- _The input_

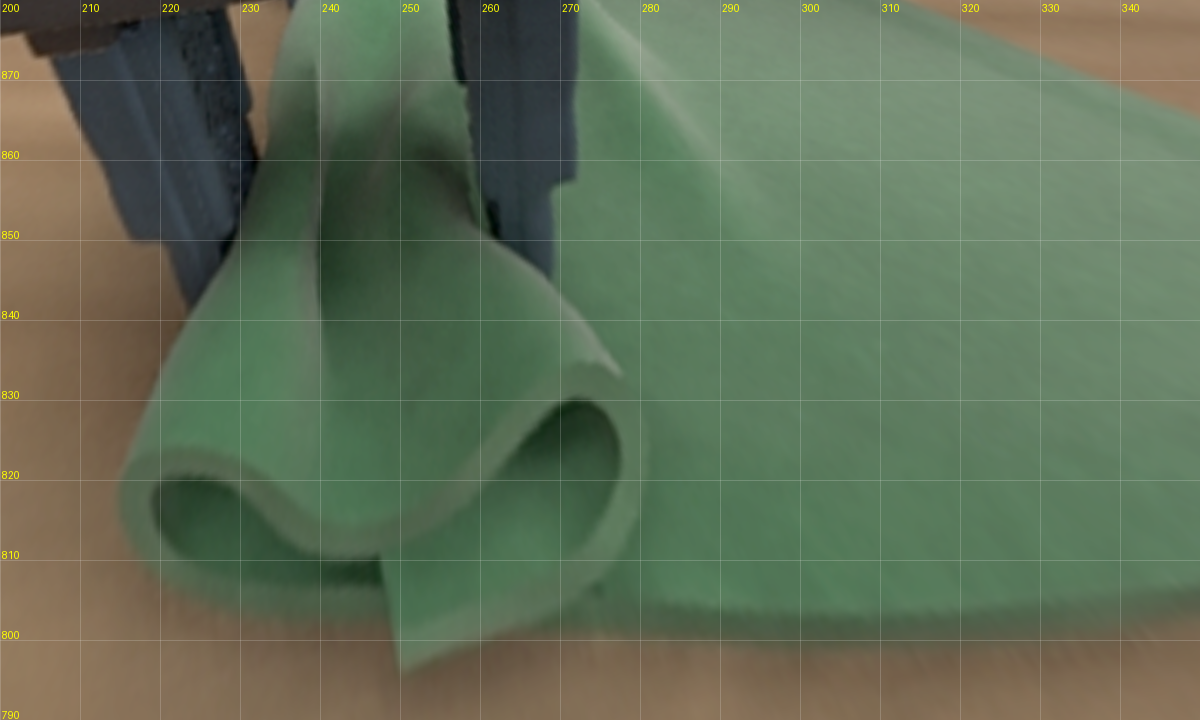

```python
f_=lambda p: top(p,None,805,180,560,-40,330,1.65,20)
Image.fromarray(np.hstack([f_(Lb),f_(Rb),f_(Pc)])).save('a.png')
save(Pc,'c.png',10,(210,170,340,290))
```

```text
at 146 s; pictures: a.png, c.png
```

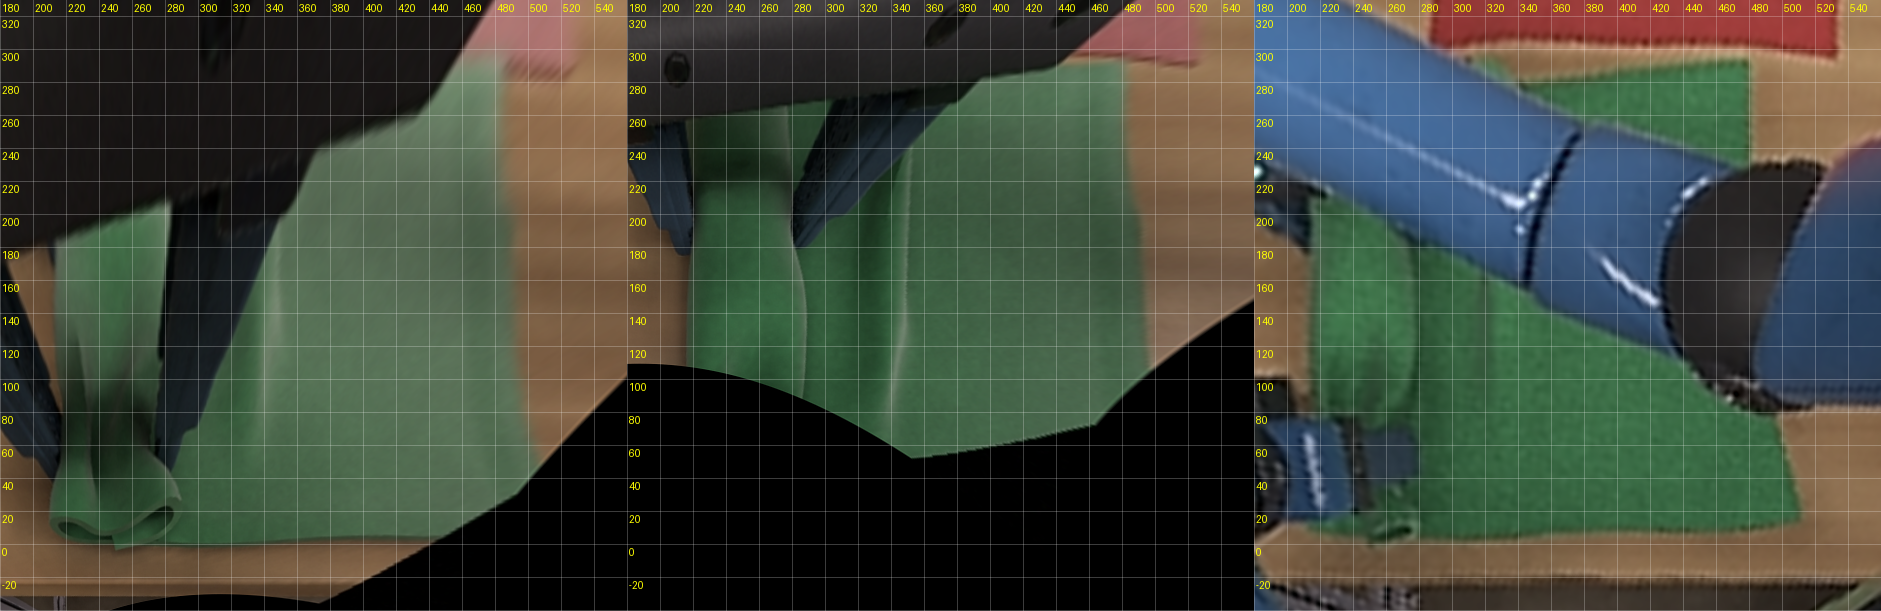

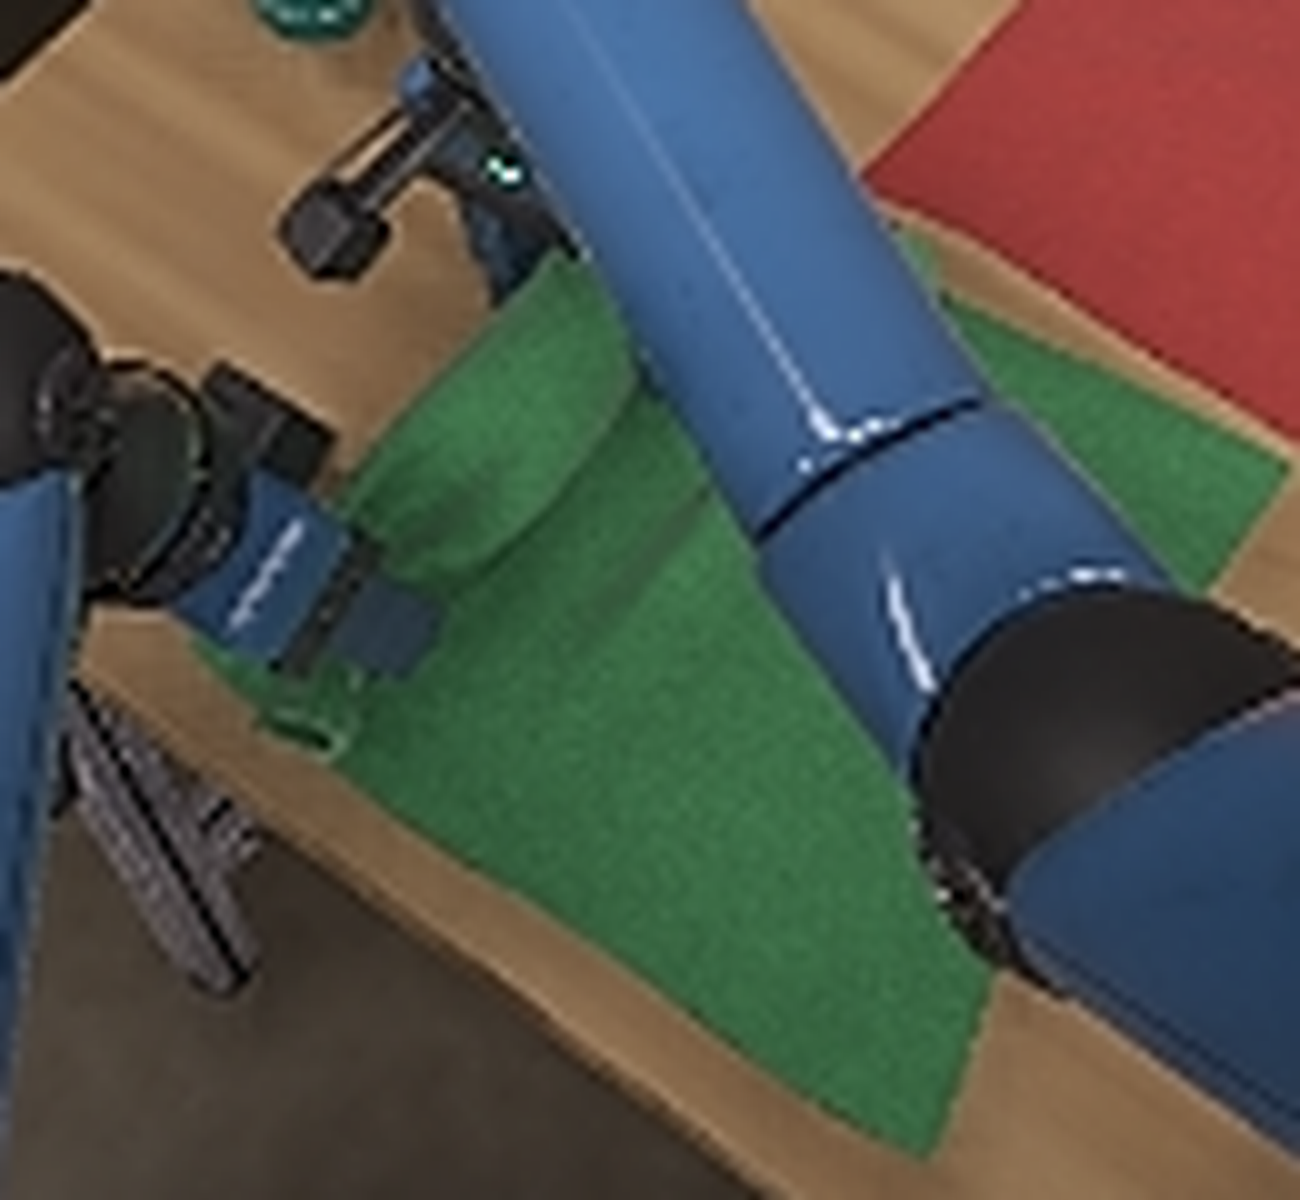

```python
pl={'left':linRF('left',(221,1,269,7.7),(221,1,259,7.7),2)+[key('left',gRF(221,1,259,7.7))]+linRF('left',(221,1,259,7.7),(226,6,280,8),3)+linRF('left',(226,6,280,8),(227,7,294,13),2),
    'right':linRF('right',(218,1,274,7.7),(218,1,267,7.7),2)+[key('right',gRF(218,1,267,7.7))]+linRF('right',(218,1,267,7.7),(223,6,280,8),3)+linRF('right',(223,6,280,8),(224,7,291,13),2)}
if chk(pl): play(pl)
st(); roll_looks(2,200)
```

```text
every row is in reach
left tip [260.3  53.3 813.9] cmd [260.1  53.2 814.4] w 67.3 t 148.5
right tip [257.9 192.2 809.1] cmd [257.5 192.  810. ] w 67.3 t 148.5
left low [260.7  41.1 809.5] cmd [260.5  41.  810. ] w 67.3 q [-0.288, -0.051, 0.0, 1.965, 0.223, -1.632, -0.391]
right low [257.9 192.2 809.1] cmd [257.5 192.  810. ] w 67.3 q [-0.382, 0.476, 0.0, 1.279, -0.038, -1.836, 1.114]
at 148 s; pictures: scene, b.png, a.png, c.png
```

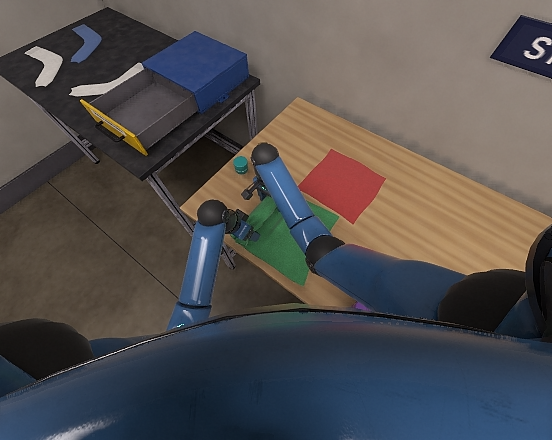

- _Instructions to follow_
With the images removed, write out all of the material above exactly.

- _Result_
```python
f_=lambda p: top(p,None,805,180,560,-40,330,1.65,20)
Image.fromarray(np.hstack([f_(Lb),f_(Rb),f_(Pc)])).save('a.png')
save(Pc,'c.png',10,(210,170,340,290))
```

```text
at 146 s; pictures: a.png, c.png
```



```python
pl={'left':linRF('left',(221,1,269,7.7),(221,1,259,7.7),2)+[key('left',gRF(221,1,259,7.7))]+linRF('left',(221,1,259,7.7),(226,6,280,8),3)+linRF('left',(226,6,280,8),(227,7,294,13),2),
    'right':linRF('right',(218,1,274,7.7),(218,1,267,7.7),2)+[key('right',gRF(218,1,267,7.7))]+linRF('right',(218,1,267,7.7),(223,6,280,8),3)+linRF('right',(223,6,280,8),(224,7,291,13),2)}
if chk(pl): play(pl)
st(); roll_looks(2,200)
```

```text
every row is in reach
left tip [260.3  53.3 813.9] cmd [260.1  53.2 814.4] w 67.3 t 148.5
right tip [257.9 192.2 809.1] cmd [257.5 192.  810. ] w 67.3 t 148.5
left low [260.7  41.1 809.5] cmd [260.5  41.  810. ] w 67.3 q [-0.288, -0.051, 0.0, 1.965, 0.223, -1.632, -0.391]
right low [257.9 192.2 809.1] cmd [257.5 192.  810. ] w 67.3 q [-0.382, 0.476, 0.0, 1.279, -0.038, -1.836, 1.114]
at 148 s; pictures: scene, b.png, a.png, c.png
```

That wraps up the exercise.